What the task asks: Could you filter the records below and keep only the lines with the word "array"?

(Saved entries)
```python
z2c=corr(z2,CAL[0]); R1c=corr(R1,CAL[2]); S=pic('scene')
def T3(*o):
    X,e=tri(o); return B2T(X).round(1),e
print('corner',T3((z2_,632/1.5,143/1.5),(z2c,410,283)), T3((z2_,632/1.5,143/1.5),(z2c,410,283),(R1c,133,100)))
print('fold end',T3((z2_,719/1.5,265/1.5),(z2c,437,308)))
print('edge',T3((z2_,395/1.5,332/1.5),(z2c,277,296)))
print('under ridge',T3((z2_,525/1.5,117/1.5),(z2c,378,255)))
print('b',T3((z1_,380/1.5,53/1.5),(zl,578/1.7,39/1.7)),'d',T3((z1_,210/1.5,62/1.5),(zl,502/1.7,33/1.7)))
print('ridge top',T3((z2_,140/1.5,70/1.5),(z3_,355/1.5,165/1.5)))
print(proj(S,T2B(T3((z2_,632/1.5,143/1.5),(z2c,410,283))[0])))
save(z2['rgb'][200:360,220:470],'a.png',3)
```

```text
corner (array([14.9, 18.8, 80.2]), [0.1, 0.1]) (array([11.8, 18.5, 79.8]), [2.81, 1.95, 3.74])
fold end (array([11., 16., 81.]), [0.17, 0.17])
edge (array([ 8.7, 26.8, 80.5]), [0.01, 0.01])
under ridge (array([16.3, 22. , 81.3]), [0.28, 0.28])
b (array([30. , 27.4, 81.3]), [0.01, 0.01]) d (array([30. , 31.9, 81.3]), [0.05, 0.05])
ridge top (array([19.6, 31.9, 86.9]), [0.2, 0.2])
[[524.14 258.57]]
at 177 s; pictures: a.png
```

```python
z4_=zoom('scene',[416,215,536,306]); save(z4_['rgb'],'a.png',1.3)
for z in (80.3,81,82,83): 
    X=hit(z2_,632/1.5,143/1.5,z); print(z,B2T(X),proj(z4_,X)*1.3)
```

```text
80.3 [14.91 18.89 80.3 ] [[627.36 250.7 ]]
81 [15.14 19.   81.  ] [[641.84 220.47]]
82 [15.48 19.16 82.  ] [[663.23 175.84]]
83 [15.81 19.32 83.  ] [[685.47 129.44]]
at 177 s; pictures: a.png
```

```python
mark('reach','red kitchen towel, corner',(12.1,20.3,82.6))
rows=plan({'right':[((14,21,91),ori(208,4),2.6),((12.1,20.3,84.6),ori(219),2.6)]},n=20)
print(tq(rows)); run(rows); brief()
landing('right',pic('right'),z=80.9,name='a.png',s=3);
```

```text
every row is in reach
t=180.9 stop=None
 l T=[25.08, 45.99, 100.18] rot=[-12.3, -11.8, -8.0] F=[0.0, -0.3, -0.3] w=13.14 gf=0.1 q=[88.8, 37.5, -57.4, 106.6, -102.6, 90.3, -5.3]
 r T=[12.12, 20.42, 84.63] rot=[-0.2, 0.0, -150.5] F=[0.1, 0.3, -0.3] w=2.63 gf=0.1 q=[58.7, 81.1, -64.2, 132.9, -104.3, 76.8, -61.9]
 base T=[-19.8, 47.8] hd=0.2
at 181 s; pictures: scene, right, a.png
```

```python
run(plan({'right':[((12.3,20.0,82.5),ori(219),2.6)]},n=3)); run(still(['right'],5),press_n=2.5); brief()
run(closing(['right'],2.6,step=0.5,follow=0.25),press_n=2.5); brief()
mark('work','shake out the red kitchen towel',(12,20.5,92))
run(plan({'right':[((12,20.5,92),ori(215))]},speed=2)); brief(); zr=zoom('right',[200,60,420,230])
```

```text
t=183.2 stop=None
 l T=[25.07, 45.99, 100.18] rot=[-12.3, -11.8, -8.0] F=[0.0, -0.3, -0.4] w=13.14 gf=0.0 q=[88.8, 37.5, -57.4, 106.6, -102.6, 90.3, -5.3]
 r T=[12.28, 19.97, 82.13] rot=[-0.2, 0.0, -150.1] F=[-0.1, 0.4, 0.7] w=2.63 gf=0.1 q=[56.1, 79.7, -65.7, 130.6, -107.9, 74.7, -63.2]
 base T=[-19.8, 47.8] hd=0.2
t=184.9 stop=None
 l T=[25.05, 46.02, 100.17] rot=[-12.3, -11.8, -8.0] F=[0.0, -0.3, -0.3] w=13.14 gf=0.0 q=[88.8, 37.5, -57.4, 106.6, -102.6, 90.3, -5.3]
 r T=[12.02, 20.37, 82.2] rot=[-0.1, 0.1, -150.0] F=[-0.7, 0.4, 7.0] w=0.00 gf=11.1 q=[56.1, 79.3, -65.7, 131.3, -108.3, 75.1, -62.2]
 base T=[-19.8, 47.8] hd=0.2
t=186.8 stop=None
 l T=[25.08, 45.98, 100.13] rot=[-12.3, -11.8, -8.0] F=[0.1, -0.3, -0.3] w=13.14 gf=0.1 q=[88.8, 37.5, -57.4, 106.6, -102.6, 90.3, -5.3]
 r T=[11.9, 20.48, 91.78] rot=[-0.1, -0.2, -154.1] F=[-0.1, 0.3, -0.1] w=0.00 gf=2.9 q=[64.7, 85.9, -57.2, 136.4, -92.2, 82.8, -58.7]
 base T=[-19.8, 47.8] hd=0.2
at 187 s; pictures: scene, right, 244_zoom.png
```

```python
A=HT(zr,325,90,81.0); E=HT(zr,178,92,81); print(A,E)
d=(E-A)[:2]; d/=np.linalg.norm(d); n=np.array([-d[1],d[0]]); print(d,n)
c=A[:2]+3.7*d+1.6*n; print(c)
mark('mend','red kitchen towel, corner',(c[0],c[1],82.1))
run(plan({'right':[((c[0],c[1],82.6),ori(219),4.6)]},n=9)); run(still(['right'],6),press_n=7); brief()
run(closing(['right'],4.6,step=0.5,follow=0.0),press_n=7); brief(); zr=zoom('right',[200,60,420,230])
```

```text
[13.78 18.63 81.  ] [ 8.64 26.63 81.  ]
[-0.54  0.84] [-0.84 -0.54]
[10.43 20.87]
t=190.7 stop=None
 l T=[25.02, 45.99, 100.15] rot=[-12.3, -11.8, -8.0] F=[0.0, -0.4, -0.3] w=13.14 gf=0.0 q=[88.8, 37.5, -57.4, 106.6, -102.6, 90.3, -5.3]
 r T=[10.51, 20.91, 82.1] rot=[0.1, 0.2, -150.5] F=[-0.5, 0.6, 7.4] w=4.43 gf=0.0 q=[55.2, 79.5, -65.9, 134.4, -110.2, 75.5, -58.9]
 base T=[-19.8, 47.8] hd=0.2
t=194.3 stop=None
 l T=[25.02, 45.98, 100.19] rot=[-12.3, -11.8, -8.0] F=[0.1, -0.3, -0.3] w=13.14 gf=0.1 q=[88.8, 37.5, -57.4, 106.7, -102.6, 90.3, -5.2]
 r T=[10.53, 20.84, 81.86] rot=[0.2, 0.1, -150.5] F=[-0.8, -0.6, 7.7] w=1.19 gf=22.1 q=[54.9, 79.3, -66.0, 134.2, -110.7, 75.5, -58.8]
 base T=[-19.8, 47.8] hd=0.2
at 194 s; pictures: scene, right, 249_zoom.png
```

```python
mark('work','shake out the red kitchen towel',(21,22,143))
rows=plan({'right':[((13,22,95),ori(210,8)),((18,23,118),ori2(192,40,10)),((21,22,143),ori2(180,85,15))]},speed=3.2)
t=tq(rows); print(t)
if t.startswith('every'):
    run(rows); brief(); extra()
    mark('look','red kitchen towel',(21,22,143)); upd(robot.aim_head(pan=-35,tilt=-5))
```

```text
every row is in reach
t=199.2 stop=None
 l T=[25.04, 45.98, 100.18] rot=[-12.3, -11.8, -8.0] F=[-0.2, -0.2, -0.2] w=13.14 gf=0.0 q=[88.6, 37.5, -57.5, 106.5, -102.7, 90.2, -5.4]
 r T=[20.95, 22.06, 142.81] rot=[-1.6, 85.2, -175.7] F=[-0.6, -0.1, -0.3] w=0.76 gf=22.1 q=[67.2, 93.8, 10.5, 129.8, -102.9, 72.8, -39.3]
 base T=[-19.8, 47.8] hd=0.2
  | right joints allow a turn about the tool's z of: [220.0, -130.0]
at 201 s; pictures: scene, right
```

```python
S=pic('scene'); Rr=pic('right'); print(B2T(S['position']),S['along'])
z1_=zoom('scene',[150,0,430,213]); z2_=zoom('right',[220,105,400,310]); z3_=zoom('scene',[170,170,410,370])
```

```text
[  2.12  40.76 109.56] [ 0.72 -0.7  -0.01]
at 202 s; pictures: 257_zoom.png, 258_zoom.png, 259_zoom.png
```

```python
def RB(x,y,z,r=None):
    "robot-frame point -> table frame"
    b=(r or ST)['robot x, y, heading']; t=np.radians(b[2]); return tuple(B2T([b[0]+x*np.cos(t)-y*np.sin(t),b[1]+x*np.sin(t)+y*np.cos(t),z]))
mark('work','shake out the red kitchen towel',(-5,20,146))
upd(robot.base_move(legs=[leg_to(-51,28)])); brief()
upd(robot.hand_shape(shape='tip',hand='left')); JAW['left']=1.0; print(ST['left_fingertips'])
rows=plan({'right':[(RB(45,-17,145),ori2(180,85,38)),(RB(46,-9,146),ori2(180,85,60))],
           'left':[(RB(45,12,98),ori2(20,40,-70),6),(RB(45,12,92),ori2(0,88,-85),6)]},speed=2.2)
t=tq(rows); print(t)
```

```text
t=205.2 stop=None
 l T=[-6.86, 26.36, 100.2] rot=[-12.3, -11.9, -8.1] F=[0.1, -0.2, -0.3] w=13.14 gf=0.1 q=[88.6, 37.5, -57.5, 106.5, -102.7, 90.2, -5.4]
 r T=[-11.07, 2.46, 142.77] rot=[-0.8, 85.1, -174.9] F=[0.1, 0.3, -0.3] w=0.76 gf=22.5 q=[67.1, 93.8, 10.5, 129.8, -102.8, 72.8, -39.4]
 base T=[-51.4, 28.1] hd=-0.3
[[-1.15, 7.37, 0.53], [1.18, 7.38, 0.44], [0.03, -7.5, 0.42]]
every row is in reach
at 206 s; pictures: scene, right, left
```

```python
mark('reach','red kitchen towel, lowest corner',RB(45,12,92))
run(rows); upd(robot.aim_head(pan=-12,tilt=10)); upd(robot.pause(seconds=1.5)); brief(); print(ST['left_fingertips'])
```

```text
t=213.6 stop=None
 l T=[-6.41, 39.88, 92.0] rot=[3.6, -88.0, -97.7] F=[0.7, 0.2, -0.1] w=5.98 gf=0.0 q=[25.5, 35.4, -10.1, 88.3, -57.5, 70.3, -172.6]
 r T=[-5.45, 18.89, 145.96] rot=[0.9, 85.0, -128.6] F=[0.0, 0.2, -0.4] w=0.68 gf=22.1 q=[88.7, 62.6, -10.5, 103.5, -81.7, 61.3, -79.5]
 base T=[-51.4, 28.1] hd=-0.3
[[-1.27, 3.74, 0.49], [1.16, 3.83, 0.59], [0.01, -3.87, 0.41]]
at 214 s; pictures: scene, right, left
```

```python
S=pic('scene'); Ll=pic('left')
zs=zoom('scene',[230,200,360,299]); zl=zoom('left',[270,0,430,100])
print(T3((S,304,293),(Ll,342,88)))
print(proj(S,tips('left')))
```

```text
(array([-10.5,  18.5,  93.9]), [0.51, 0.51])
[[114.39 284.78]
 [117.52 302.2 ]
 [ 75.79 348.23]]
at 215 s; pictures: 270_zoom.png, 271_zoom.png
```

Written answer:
corner (array([14.9, 18.8, 80.2]), [0.1, 0.1]) (array([11.8, 18.5, 79.8]), [2.81, 1.95, 3.74])
fold end (array([11., 16., 81.]), [0.17, 0.17])
edge (array([ 8.7, 26.8, 80.5]), [0.01, 0.01])
under ridge (array([16.3, 22. , 81.3]), [0.28, 0.28])
b (array([30. , 27.4, 81.3]), [0.01, 0.01]) d (array([30. , 31.9, 81.3]), [0.05, 0.05])
ridge top (array([19.6, 31.9, 86.9]), [0.2, 0.2])
d=(E-A)[:2]; d/=np.linalg.norm(d); n=np.array([-d[1],d[0]]); print(d,n)
(array([-10.5,  18.5,  93.9]), [0.51, 0.51])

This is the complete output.